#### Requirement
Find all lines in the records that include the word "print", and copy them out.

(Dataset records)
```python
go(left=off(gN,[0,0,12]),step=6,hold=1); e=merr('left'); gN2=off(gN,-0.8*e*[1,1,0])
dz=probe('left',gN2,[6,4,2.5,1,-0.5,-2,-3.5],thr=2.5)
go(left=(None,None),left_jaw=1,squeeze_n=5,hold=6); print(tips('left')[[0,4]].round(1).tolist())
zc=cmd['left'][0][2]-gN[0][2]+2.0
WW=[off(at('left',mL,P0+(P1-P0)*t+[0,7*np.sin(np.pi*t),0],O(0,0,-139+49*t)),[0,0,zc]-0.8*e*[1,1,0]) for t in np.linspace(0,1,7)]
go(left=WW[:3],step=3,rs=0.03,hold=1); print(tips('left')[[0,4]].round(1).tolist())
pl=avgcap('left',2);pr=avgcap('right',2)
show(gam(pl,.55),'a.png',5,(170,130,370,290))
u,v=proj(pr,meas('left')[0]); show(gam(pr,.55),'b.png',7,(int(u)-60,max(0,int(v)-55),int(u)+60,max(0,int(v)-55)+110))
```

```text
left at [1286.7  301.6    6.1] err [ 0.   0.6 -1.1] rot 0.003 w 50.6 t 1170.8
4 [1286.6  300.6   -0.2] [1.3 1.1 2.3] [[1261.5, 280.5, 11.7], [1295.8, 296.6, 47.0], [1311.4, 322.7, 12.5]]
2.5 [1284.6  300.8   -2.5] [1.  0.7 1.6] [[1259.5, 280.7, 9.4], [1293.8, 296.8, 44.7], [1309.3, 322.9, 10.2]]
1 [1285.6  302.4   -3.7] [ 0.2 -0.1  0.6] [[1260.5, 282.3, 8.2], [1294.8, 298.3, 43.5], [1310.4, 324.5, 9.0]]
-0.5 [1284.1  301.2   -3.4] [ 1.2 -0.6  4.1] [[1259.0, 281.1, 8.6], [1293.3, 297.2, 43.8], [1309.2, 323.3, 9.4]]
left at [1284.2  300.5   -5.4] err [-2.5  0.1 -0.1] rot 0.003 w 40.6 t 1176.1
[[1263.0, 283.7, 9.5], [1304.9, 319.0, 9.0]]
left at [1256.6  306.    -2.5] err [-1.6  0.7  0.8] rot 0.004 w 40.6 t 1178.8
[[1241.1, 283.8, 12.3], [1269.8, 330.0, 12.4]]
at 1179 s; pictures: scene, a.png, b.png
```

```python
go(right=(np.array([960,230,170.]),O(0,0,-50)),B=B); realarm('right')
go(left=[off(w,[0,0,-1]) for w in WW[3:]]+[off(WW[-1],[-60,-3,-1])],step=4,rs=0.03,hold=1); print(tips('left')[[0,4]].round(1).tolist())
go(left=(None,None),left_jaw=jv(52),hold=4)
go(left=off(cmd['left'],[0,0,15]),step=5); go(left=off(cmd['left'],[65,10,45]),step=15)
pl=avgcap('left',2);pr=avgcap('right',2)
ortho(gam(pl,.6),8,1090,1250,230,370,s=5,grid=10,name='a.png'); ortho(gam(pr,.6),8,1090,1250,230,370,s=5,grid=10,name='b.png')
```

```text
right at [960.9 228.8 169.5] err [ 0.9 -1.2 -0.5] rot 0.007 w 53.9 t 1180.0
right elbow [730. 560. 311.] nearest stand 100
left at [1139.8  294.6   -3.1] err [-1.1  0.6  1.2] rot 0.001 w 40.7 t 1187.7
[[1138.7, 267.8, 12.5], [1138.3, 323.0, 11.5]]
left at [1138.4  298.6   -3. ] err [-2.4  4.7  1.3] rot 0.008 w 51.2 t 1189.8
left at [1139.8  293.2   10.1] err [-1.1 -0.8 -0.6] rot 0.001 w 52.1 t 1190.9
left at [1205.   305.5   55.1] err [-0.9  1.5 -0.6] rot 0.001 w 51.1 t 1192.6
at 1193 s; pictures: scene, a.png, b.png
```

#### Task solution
go(left=(None,None),left_jaw=1,squeeze_n=5,hold=6); print(tips('left')[[0,4]].round(1).tolist())
go(left=WW[:3],step=3,rs=0.03,hold=1); print(tips('left')[[0,4]].round(1).tolist())
go(left=[off(w,[0,0,-1]) for w in WW[3:]]+[off(WW[-1],[-60,-3,-1])],step=4,rs=0.03,hold=1); print(tips('left')[[0,4]].round(1).tolist())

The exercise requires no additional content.